By Stephen Miller, CEBS  4/6/2012
 

More North American employers are starting wellness programs, and the majority of organizations with programs in place are looking to invest and expand, according to the Willis Health and Productivity Survey by Willis Human Capital Practice—North America, a unit of Willis Group Holdings, a global insurance broker.

According to the 2011 survey, 60 percent of respondents indicated that they have some type of wellness program, an increase of 13 percent from 2010. Additionally, employers are not scaling back—58 percent indicate they plan to expand their wellness initiatives with programs or resources.

The survey represents the findings from 1,598 employers representing a cross section of industries, locations and organizational sizes (44 percent of respondents had 1,000 or more employees).

Other findings include:

The most common types of wellness programs were physical activity programs (53 percent), tobacco cessation programs (49 percent) and weight management programs (45 percent).

Although 29 percent of survey respondents considered themselves to be a global organization, only 15 percent indicated that they had implemented a wellness program for their global employees.

43 percent of employers said the leading barrier to measuring success was difficulty in determining the influence of wellness compared with other factors impacting health care costs. Insufficient data and not enough staffing and time remain common barriers to measuring success.

Wellness Incorporates Work/Life Balance

The survey asked employers about work/life programs. Findings revealed that 51 percent reported promoting work/life balance within their worksite wellness program. After employee assistance programs (EAPs), flexible start and end times were the most common work/life options, reported by 81 percent of respondents. The survey found helping employees achieve work/life balance was a significant concern of 18 percent of respondents and somewhat of a concern by 54 percent.

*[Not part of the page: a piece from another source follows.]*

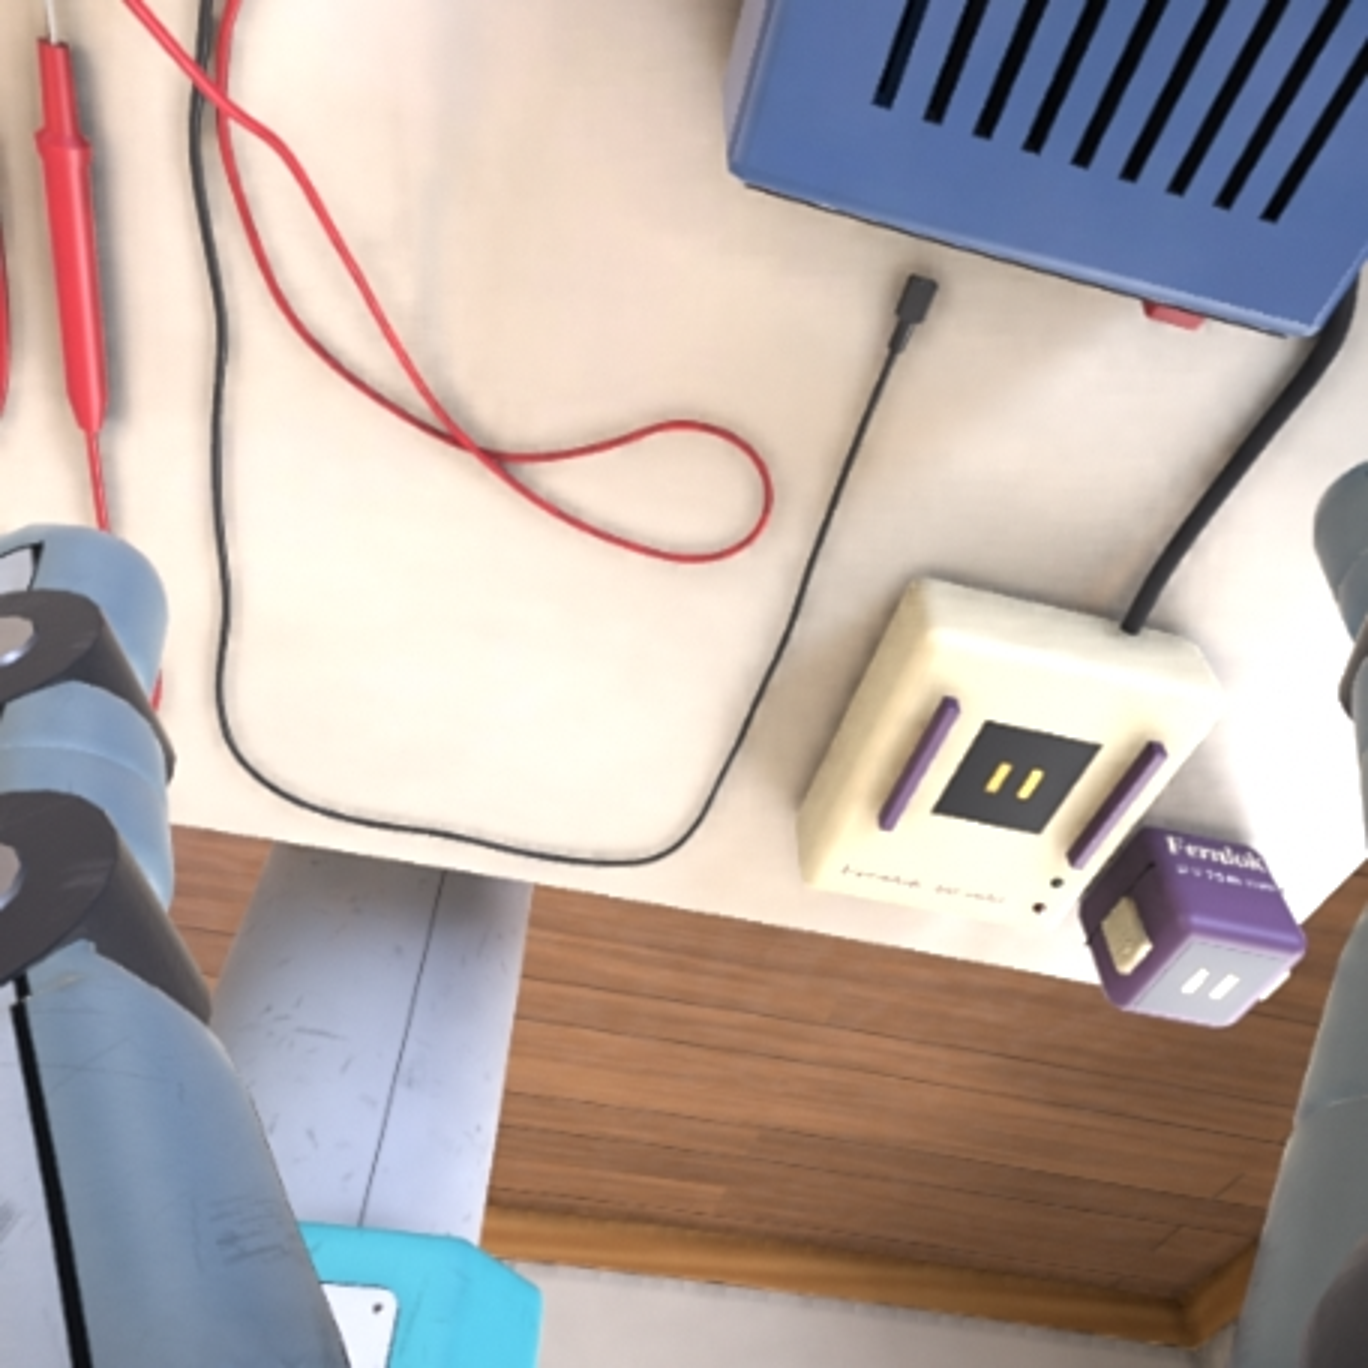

“Wellness programs continue to evolve, and it is encouraging to see more organizations initiate programs despite economic pressures and continuing challenges in accurately measuring outcomes and results,” said Jennifer C. Price, senior health outcomes consultant at Willis Human Capital Practice.

“Additionally it is exciting to see more employers offering work/life balance programs as a part of their broader wellness efforts. Employers seem to realize that employees need resources to find the proper balance between the demands of work and personal life.”

Employers Fail to Measure Wellness ROI

A separate survey reveals that wellness programs are one of the best ways for employers to promote a healthy workforce and contain health care expenses, but employers are failing to measure these programs’ return on investment (ROI) fully.

According to the HR/Benefits Survey on Wellness by ADP, 79 percent of large and 44 percent of mid-sized U.S. companies offer wellness programs, but over 60 percent of these companies do not measure their ROI. Nevertheless, most mid-sized and large companies report that their wellness programs met or exceeded their senior executives’ expectations in regards to reducing overall health care costs, the survey found.

“Wellness programs are employers’ ‘next best hope’ for containing health care expenses,” said Tim Clifford, president of benefits services for national accounts at ADP Inc., a provider of human resource management, payroll and benefits administration services. “These programs can also increase productivity without the negative impact on employee morale of layoffs or cutting plan options–yet few companies are measuring their return on investment from wellness initiatives.”

Among findings from the ADP survey:

Among companies that offer wellness programs, one-quarter of mid-sized companies and slightly more than one-fifth of large companies measure the programs' ROI.

With regards to reducing overall health care costs, most companies (53 percent of mid-sized and 65 percent large) report that their wellness programs met or exceeded expectations.

The majority of companies provide voluntary or incentive-based wellness programs, but 15 percent of mid-sized companies and 12 percent of large companies make participation in these programs mandatory.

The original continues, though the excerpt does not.